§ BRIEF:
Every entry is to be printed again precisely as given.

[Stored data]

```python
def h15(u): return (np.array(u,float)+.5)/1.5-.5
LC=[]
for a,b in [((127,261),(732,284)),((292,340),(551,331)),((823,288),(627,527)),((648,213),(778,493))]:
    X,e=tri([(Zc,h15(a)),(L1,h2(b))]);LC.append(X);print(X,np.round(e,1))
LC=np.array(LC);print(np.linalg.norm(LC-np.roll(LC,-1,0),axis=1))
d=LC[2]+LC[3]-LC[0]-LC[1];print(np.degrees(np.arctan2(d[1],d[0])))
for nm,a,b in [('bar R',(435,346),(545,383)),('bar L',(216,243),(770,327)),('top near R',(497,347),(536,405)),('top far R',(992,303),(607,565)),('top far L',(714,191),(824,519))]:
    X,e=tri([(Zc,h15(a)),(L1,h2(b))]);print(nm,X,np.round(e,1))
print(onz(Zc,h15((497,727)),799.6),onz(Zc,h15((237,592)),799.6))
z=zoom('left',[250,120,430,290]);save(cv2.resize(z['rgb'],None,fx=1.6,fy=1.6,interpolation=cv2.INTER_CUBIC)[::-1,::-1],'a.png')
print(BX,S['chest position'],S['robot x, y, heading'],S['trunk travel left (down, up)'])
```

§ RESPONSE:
```python
def h15(u): return (np.array(u,float)+.5)/1.5-.5
LC=[]
for a,b in [((127,261),(732,284)),((292,340),(551,331)),((823,288),(627,527)),((648,213),(778,493))]:
    X,e=tri([(Zc,h15(a)),(L1,h2(b))]);LC.append(X);print(X,np.round(e,1))
LC=np.array(LC);print(np.linalg.norm(LC-np.roll(LC,-1,0),axis=1))
d=LC[2]+LC[3]-LC[0]-LC[1];print(np.degrees(np.arctan2(d[1],d[0])))
for nm,a,b in [('bar R',(435,346),(545,383)),('bar L',(216,243),(770,327)),('top near R',(497,347),(536,405)),('top far R',(992,303),(607,565)),('top far L',(714,191),(824,519))]:
    X,e=tri([(Zc,h15(a)),(L1,h2(b))]);print(nm,X,np.round(e,1))
print(onz(Zc,h15((497,727)),799.6),onz(Zc,h15((237,592)),799.6))
z=zoom('left',[250,120,430,290]);save(cv2.resize(z['rgb'],None,fx=1.6,fy=1.6,interpolation=cv2.INTER_CUBIC)[::-1,::-1],'a.png')
print(BX,S['chest position'],S['robot x, y, heading'],S['trunk travel left (down, up)'])
```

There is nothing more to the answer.